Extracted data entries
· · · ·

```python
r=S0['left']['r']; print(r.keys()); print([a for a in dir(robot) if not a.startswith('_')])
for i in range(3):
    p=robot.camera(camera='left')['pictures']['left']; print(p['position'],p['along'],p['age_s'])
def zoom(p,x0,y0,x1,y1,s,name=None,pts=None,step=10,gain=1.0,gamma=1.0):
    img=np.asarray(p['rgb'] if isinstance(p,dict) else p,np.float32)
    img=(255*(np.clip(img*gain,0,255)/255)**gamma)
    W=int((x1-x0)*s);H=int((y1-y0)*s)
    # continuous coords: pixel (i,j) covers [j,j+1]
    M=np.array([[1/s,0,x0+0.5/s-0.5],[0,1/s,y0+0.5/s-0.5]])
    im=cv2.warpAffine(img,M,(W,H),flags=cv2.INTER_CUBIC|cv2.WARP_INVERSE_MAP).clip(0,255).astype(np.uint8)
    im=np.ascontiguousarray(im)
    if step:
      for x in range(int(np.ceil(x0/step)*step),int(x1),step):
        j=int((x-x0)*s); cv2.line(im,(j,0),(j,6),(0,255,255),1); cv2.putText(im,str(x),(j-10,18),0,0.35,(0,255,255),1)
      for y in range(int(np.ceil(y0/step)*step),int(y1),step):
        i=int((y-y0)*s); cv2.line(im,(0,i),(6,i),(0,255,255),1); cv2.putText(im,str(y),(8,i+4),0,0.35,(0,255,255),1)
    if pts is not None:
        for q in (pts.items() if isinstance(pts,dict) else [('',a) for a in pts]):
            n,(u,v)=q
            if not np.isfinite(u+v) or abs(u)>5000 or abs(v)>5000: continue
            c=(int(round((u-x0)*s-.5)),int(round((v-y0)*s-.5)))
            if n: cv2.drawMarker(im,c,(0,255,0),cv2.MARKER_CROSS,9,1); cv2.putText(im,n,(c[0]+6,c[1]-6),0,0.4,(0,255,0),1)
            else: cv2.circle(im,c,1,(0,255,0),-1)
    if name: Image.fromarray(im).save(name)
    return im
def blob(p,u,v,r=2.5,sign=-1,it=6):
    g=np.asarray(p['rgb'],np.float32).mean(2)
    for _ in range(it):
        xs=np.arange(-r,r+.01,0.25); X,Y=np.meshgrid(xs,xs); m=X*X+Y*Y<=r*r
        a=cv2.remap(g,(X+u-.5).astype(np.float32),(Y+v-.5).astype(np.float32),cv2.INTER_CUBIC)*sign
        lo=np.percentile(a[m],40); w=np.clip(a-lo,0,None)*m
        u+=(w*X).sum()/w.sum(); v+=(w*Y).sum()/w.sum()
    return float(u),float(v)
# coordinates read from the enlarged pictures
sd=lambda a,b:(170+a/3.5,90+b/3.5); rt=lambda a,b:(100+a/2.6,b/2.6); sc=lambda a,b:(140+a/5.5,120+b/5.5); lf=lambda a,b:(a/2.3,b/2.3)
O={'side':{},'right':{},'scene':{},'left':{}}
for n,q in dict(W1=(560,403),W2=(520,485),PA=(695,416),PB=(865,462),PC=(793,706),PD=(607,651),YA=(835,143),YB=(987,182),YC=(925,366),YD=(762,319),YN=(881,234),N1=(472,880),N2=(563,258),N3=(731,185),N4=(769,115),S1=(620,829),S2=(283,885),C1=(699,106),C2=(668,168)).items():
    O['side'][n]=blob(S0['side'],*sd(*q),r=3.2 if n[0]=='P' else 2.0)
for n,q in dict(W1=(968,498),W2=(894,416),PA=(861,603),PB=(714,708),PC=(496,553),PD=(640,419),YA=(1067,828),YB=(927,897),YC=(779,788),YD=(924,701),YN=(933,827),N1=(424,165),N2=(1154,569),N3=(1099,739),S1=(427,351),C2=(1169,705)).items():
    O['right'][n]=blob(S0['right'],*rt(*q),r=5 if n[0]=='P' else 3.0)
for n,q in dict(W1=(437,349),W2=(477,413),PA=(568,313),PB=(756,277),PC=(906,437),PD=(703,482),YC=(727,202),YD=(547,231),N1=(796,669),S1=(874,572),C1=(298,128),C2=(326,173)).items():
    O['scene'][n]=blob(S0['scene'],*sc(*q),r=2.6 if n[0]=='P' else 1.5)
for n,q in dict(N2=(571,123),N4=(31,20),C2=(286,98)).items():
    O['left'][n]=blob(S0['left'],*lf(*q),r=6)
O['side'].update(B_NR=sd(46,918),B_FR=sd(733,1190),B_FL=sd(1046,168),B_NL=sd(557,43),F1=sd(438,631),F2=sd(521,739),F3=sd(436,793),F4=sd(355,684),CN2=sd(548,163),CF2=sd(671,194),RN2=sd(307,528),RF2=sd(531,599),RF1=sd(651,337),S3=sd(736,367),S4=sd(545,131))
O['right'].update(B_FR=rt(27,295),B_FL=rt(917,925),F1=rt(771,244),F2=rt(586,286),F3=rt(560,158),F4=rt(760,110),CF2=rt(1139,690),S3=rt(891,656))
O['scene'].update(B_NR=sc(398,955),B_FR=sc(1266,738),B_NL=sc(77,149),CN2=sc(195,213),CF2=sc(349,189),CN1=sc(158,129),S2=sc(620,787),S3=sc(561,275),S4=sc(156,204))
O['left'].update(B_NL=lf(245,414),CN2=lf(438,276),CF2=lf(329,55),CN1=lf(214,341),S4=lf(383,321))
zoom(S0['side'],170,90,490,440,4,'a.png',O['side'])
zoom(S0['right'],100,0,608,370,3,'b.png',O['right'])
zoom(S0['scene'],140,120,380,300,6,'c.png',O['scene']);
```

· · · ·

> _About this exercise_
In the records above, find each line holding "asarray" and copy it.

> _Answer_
    img=np.asarray(p['rgb'] if isinstance(p,dict) else p,np.float32)
    g=np.asarray(p['rgb'],np.float32).mean(2)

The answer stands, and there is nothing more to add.